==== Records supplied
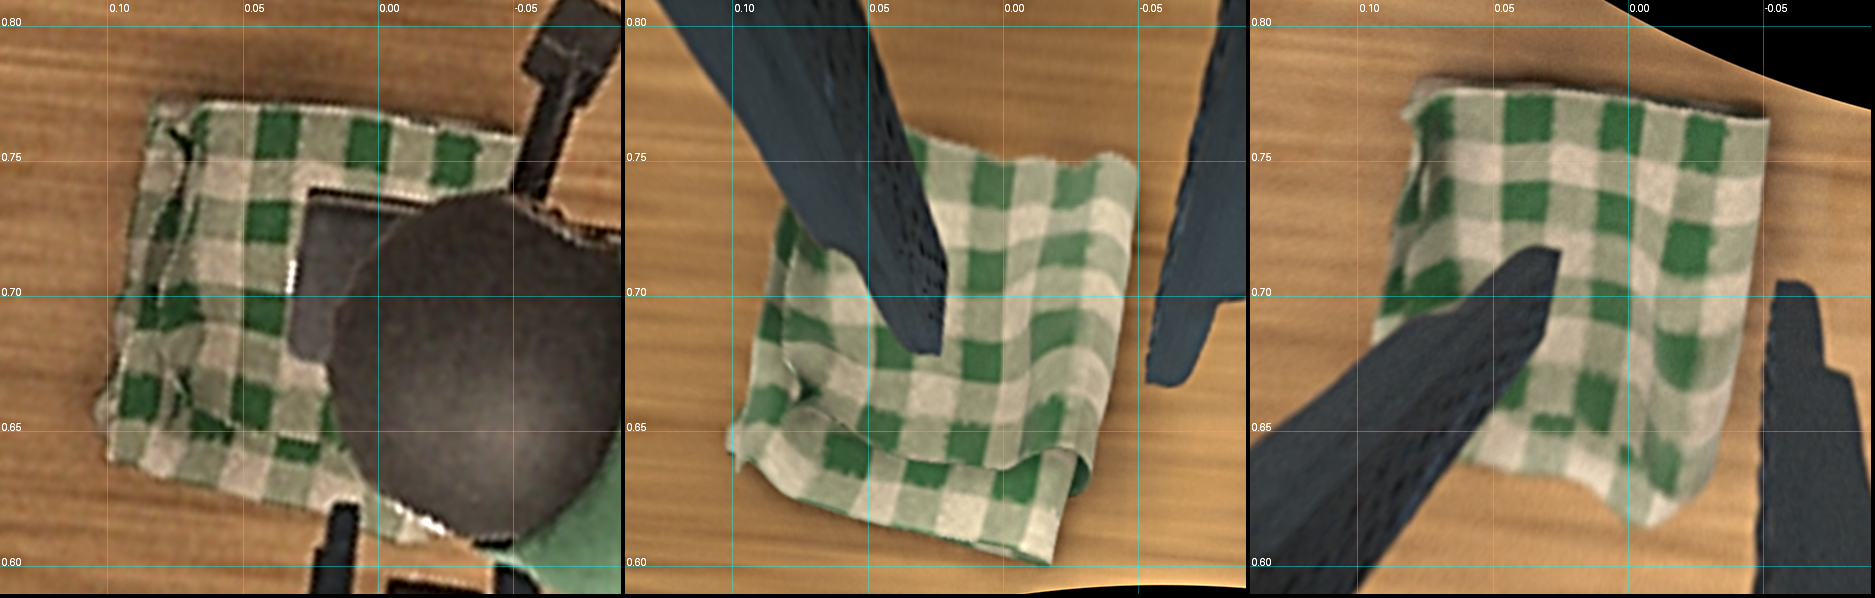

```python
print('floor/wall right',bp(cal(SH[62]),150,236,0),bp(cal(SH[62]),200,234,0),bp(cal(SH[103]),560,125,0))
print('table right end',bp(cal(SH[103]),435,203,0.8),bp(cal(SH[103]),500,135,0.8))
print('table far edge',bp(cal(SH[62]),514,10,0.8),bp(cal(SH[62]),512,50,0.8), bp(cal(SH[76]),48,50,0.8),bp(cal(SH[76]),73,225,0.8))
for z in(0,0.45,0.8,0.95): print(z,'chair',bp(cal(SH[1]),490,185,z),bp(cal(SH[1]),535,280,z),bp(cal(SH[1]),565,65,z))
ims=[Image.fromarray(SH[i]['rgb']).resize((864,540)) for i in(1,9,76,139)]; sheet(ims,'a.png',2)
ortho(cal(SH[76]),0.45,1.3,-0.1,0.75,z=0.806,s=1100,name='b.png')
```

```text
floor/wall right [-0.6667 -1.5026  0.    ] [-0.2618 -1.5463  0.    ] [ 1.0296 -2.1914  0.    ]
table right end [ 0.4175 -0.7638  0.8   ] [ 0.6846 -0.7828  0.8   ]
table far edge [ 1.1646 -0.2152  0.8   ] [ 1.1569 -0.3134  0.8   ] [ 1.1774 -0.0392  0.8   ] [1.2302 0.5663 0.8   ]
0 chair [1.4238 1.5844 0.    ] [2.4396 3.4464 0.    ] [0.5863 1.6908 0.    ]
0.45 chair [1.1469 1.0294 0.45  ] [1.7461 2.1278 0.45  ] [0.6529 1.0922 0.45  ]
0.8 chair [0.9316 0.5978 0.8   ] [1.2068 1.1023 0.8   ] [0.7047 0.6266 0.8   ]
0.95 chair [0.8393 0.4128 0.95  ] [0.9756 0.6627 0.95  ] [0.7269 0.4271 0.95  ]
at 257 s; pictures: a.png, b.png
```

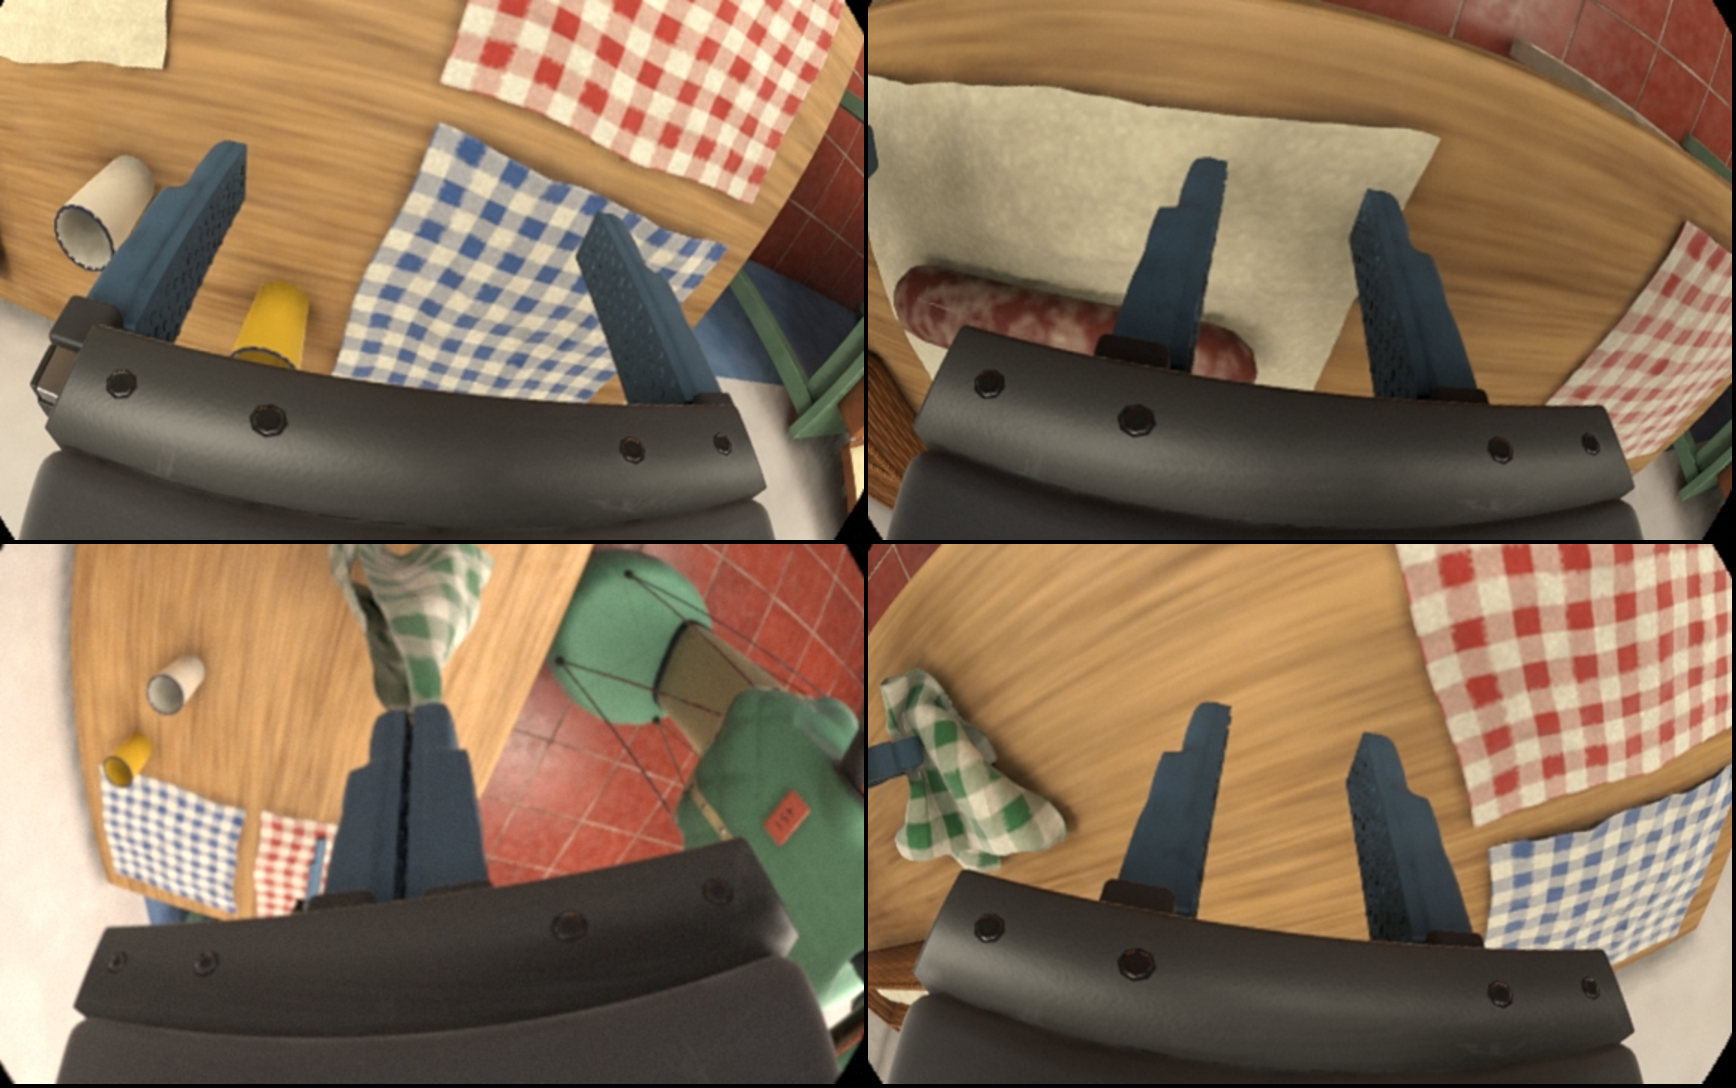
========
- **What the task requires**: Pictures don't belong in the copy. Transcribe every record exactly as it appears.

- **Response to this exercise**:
```python
print('floor/wall right',bp(cal(SH[62]),150,236,0),bp(cal(SH[62]),200,234,0),bp(cal(SH[103]),560,125,0))
print('table right end',bp(cal(SH[103]),435,203,0.8),bp(cal(SH[103]),500,135,0.8))
print('table far edge',bp(cal(SH[62]),514,10,0.8),bp(cal(SH[62]),512,50,0.8), bp(cal(SH[76]),48,50,0.8),bp(cal(SH[76]),73,225,0.8))
for z in(0,0.45,0.8,0.95): print(z,'chair',bp(cal(SH[1]),490,185,z),bp(cal(SH[1]),535,280,z),bp(cal(SH[1]),565,65,z))
ims=[Image.fromarray(SH[i]['rgb']).resize((864,540)) for i in(1,9,76,139)]; sheet(ims,'a.png',2)
ortho(cal(SH[76]),0.45,1.3,-0.1,0.75,z=0.806,s=1100,name='b.png')
```

```text
floor/wall right [-0.6667 -1.5026  0.    ] [-0.2618 -1.5463  0.    ] [ 1.0296 -2.1914  0.    ]
table right end [ 0.4175 -0.7638  0.8   ] [ 0.6846 -0.7828  0.8   ]
table far edge [ 1.1646 -0.2152  0.8   ] [ 1.1569 -0.3134  0.8   ] [ 1.1774 -0.0392  0.8   ] [1.2302 0.5663 0.8   ]
0 chair [1.4238 1.5844 0.    ] [2.4396 3.4464 0.    ] [0.5863 1.6908 0.    ]
0.45 chair [1.1469 1.0294 0.45  ] [1.7461 2.1278 0.45  ] [0.6529 1.0922 0.45  ]
0.8 chair [0.9316 0.5978 0.8   ] [1.2068 1.1023 0.8   ] [0.7047 0.6266 0.8   ]
0.95 chair [0.8393 0.4128 0.95  ] [0.9756 0.6627 0.95  ] [0.7269 0.4271 0.95  ]
at 257 s; pictures: a.png, b.png
```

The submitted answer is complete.